We focused on three ant-infecting species complexes from the genus Ophiocordyceps, including closely related species. Complex- and species-specific genes were found to be enriched in genes for heat-labile enterotoxins, and this gene family was found to be evolving under positive selection to a greater extent than other candidate gene families. Our results thus suggest that the specific adaptation and co-evolution of specialist species in the ant-infecting Ophiocordyceps fungi to their hosts is dependent on selection occurring within the body of the host rather than during cuticle penetration. By contrast, we detected little positive selection on lipases, proteases or chitinases, although we did identify a few interesting candidate genes from these groups. Comparative genomic studies of entomopathogenic fungi remain scarce, and the few studies that have been performed have focused exclusively on species of agricultural or medical interest. The findings of this study improve our understanding of the mechanisms of fungal adaptation to insect hosts, and future studies on fungal pathogens associated with other groups of insects should provide more general insight into the adaptation of entomopathogenic fungi and a more documented comparison with the mechanisms of adaptation in fungal pathogens of plants. The insect innate immune response seems to be much more specific than that in plants, suggesting a certain level of acquired immune response (Cooper & Eleftherianos, 2017). Fungal pathogens of insects would be expected to display extensive expansions and contractions of gene families, as observed in plant pathogens, but the target functions may be different.
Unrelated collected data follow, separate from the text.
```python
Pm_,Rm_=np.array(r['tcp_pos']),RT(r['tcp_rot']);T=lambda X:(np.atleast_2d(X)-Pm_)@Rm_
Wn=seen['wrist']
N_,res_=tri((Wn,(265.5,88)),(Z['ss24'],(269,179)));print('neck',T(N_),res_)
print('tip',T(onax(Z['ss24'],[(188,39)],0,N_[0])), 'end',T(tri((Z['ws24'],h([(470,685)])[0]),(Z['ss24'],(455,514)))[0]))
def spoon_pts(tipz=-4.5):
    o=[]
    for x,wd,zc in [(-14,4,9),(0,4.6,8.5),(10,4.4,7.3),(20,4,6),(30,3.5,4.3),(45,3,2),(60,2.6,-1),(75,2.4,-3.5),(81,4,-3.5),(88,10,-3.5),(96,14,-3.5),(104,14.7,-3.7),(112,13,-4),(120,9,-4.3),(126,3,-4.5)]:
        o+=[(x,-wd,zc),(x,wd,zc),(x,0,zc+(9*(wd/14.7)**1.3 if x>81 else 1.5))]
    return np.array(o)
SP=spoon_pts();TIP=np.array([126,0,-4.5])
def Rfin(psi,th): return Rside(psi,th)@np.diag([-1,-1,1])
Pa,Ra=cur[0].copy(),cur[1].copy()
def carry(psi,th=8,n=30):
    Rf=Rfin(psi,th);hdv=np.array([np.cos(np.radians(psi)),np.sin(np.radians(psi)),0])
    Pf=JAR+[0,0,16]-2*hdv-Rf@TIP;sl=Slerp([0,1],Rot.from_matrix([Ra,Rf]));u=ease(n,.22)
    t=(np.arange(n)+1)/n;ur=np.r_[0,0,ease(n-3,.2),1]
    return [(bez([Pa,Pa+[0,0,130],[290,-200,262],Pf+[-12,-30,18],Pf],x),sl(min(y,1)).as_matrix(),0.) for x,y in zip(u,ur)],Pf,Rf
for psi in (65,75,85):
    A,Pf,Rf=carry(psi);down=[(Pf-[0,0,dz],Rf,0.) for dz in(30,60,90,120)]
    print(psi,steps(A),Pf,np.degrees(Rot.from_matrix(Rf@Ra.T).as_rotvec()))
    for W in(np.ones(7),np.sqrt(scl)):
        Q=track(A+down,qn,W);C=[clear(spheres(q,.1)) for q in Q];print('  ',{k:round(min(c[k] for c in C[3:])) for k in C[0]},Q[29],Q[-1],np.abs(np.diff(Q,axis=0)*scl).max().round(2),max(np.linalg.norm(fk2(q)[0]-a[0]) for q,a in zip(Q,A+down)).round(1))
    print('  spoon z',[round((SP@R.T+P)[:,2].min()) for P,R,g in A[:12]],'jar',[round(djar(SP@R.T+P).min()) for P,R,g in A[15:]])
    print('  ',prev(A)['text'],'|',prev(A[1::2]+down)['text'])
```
Additional insight gleaned from entomopathogenic fungi would help to improve our general understanding of the mechanisms of adaptive evolution in eukaryotes.

ACKNOWLEDGEMENTS

This work was supported by the Marie Sklodowska Curie Action No 655278 and Thailand Research Fund (TRF) Young Scientist Grant (TRG5780162) to NK. We would like to thank Alodie Snirc for advice concerning DNA extraction, Antoine Branca for suggestions about bioinformatic protocols, Rayan Chikhi for training in genome assembly, Jérome Collemare and Jorge C. Navarro-Muñoz for their guidance on using antiSMASH and BiG-SCAPE, and Suchada Mongkholsamrit and Kanoksri Tasanathai for the organization of sampling trips. We also would like to sincerely thank Clarissa de Bekker and David P. Hughes for kindly sharing their data on the candidate neuromodulators.

    AUTHOR CONTRIBUTION

    N.K., J.J.L. and T.G. designed the study. N.K. and N.A. conducted sampling and DNA extraction. N.K., D.W. and RCRSLV analysed sequencing and comparative genomic data. N.K. and T.G. wrote the manuscript, with contributions from all the authors.

    DATA ACCESSIBILITY

    The de novo assemblies of Ophiocordyceps camponoti-leonardi (NCBI Biosample SAMN07662903) and O. camponoti-saundersi (NCBI Biosample SAMN07662932) have been deposited with the NCBI as whole-genome shotgun (WGS) projects with Accession nos. PDHP00000000 and PDHQ00000000, respectively. The O. polyrhachis-furcata genome was updated based on the improved assembly from this study (LKCN00000000.2).